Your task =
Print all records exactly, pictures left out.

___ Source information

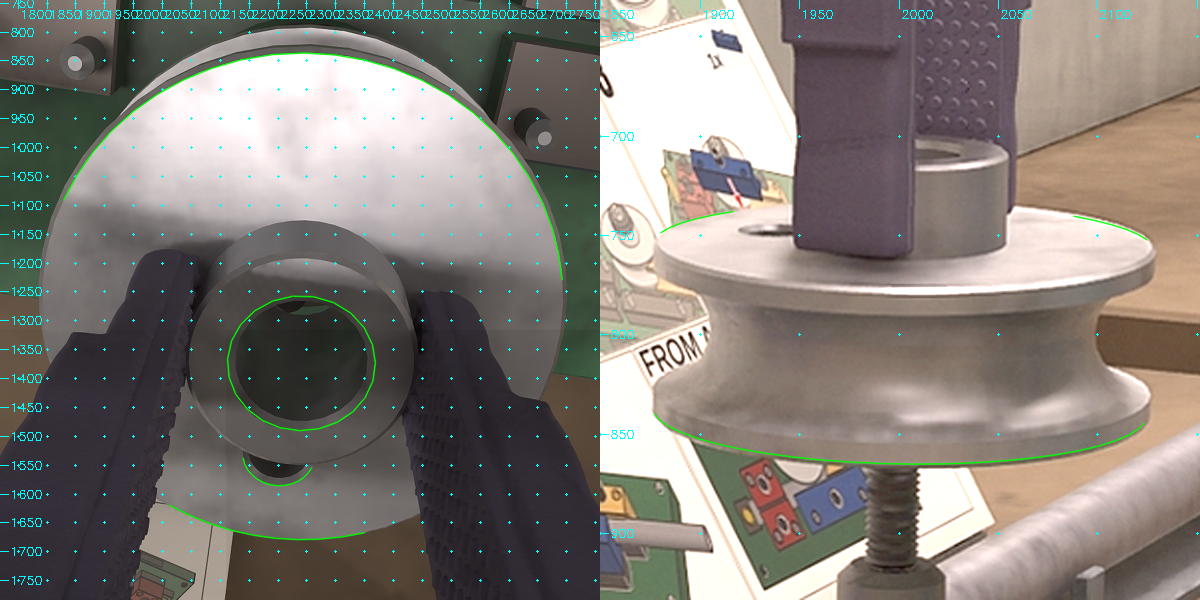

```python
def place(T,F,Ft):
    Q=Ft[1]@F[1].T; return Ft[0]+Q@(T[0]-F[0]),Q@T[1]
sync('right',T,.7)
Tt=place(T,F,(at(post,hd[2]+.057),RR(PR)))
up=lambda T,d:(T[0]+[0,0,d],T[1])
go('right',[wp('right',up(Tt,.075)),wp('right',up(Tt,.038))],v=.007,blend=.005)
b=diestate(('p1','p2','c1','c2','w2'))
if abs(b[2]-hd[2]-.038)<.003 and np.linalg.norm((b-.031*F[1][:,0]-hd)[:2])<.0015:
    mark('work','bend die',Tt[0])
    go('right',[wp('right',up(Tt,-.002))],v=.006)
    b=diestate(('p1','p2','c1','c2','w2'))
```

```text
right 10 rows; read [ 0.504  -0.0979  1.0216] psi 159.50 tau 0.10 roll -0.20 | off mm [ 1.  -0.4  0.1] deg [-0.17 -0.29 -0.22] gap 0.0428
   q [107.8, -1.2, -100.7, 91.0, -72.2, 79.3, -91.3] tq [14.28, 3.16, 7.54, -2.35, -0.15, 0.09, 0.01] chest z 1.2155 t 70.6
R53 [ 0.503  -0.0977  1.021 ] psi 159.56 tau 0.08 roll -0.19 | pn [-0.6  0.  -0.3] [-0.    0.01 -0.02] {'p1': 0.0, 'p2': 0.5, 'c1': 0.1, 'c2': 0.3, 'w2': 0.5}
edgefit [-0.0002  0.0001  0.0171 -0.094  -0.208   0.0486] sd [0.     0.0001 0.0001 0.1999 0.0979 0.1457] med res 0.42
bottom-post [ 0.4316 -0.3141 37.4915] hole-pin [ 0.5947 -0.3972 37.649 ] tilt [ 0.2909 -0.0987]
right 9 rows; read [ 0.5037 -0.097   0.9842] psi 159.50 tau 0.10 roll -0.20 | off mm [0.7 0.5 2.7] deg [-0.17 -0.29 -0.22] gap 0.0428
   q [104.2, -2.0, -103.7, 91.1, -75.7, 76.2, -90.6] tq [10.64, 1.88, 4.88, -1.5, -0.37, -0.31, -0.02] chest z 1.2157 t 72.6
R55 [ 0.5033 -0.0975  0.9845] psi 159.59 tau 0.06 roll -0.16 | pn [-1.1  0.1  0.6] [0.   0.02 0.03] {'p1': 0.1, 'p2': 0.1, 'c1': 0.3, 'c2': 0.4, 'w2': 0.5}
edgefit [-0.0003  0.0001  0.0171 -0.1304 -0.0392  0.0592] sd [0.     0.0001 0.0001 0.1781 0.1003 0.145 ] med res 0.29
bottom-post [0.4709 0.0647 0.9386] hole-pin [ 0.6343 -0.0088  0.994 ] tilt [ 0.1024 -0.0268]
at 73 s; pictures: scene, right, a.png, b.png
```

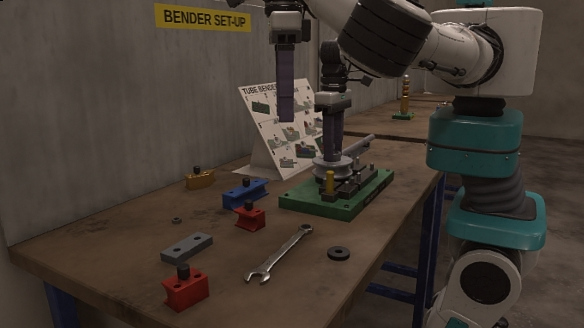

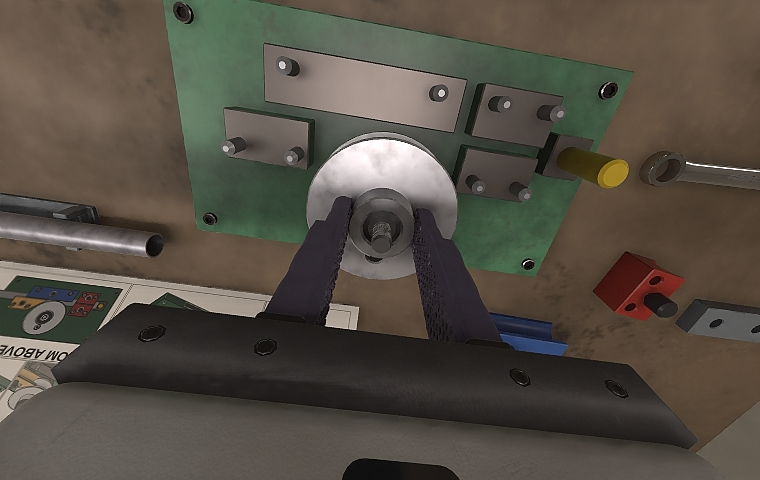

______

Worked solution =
```python
def place(T,F,Ft):
    Q=Ft[1]@F[1].T; return Ft[0]+Q@(T[0]-F[0]),Q@T[1]
sync('right',T,.7)
Tt=place(T,F,(at(post,hd[2]+.057),RR(PR)))
up=lambda T,d:(T[0]+[0,0,d],T[1])
go('right',[wp('right',up(Tt,.075)),wp('right',up(Tt,.038))],v=.007,blend=.005)
b=diestate(('p1','p2','c1','c2','w2'))
if abs(b[2]-hd[2]-.038)<.003 and np.linalg.norm((b-.031*F[1][:,0]-hd)[:2])<.0015:
    mark('work','bend die',Tt[0])
    go('right',[wp('right',up(Tt,-.002))],v=.006)
    b=diestate(('p1','p2','c1','c2','w2'))
```

```text
right 10 rows; read [ 0.504  -0.0979  1.0216] psi 159.50 tau 0.10 roll -0.20 | off mm [ 1.  -0.4  0.1] deg [-0.17 -0.29 -0.22] gap 0.0428
   q [107.8, -1.2, -100.7, 91.0, -72.2, 79.3, -91.3] tq [14.28, 3.16, 7.54, -2.35, -0.15, 0.09, 0.01] chest z 1.2155 t 70.6
R53 [ 0.503  -0.0977  1.021 ] psi 159.56 tau 0.08 roll -0.19 | pn [-0.6  0.  -0.3] [-0.    0.01 -0.02] {'p1': 0.0, 'p2': 0.5, 'c1': 0.1, 'c2': 0.3, 'w2': 0.5}
edgefit [-0.0002  0.0001  0.0171 -0.094  -0.208   0.0486] sd [0.     0.0001 0.0001 0.1999 0.0979 0.1457] med res 0.42
bottom-post [ 0.4316 -0.3141 37.4915] hole-pin [ 0.5947 -0.3972 37.649 ] tilt [ 0.2909 -0.0987]
right 9 rows; read [ 0.5037 -0.097   0.9842] psi 159.50 tau 0.10 roll -0.20 | off mm [0.7 0.5 2.7] deg [-0.17 -0.29 -0.22] gap 0.0428
   q [104.2, -2.0, -103.7, 91.1, -75.7, 76.2, -90.6] tq [10.64, 1.88, 4.88, -1.5, -0.37, -0.31, -0.02] chest z 1.2157 t 72.6
R55 [ 0.5033 -0.0975  0.9845] psi 159.59 tau 0.06 roll -0.16 | pn [-1.1  0.1  0.6] [0.   0.02 0.03] {'p1': 0.1, 'p2': 0.1, 'c1': 0.3, 'c2': 0.4, 'w2': 0.5}
edgefit [-0.0003  0.0001  0.0171 -0.1304 -0.0392  0.0592] sd [0.     0.0001 0.0001 0.1781 0.1003 0.145 ] med res 0.29
bottom-post [0.4709 0.0647 0.9386] hole-pin [ 0.6343 -0.0088  0.994 ] tilt [ 0.1024 -0.0268]
at 73 s; pictures: scene, right, a.png, b.png
```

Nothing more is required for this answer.